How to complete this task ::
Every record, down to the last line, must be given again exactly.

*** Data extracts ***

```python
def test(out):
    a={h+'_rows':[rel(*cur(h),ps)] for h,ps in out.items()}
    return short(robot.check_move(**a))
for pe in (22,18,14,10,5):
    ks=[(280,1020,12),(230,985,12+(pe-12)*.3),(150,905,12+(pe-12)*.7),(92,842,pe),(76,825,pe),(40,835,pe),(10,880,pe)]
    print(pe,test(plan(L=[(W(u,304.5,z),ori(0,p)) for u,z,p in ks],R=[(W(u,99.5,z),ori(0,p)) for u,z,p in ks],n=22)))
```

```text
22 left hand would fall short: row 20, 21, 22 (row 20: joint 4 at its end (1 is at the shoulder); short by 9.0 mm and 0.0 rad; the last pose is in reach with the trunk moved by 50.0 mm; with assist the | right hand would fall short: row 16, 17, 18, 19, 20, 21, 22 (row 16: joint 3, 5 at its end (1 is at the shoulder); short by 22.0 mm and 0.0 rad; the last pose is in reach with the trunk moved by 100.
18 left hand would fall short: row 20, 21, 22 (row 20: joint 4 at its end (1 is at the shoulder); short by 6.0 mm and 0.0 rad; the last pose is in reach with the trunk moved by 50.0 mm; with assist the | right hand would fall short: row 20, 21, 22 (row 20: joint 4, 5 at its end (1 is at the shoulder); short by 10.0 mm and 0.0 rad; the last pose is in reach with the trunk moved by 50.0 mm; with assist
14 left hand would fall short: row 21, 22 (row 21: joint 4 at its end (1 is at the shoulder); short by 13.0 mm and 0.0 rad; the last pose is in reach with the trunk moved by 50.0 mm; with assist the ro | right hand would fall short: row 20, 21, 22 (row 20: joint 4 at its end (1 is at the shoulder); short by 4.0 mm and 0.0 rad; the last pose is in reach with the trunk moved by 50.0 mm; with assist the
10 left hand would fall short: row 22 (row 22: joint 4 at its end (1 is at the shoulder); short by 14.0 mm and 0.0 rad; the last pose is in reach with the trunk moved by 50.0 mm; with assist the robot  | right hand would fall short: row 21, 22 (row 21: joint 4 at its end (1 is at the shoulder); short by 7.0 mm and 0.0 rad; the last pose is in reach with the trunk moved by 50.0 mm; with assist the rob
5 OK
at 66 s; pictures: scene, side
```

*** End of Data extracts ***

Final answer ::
```python
def test(out):
    a={h+'_rows':[rel(*cur(h),ps)] for h,ps in out.items()}
    return short(robot.check_move(**a))
for pe in (22,18,14,10,5):
    ks=[(280,1020,12),(230,985,12+(pe-12)*.3),(150,905,12+(pe-12)*.7),(92,842,pe),(76,825,pe),(40,835,pe),(10,880,pe)]
    print(pe,test(plan(L=[(W(u,304.5,z),ori(0,p)) for u,z,p in ks],R=[(W(u,99.5,z),ori(0,p)) for u,z,p in ks],n=22)))
```

```text
22 left hand would fall short: row 20, 21, 22 (row 20: joint 4 at its end (1 is at the shoulder); short by 9.0 mm and 0.0 rad; the last pose is in reach with the trunk moved by 50.0 mm; with assist the | right hand would fall short: row 16, 17, 18, 19, 20, 21, 22 (row 16: joint 3, 5 at its end (1 is at the shoulder); short by 22.0 mm and 0.0 rad; the last pose is in reach with the trunk moved by 100.
18 left hand would fall short: row 20, 21, 22 (row 20: joint 4 at its end (1 is at the shoulder); short by 6.0 mm and 0.0 rad; the last pose is in reach with the trunk moved by 50.0 mm; with assist the | right hand would fall short: row 20, 21, 22 (row 20: joint 4, 5 at its end (1 is at the shoulder); short by 10.0 mm and 0.0 rad; the last pose is in reach with the trunk moved by 50.0 mm; with assist
14 left hand would fall short: row 21, 22 (row 21: joint 4 at its end (1 is at the shoulder); short by 13.0 mm and 0.0 rad; the last pose is in reach with the trunk moved by 50.0 mm; with assist the ro | right hand would fall short: row 20, 21, 22 (row 20: joint 4 at its end (1 is at the shoulder); short by 4.0 mm and 0.0 rad; the last pose is in reach with the trunk moved by 50.0 mm; with assist the
10 left hand would fall short: row 22 (row 22: joint 4 at its end (1 is at the shoulder); short by 14.0 mm and 0.0 rad; the last pose is in reach with the trunk moved by 50.0 mm; with assist the robot  | right hand would fall short: row 21, 22 (row 21: joint 4 at its end (1 is at the shoulder); short by 7.0 mm and 0.0 rad; the last pose is in reach with the trunk moved by 50.0 mm; with assist the rob
5 OK
at 66 s; pictures: scene, side
```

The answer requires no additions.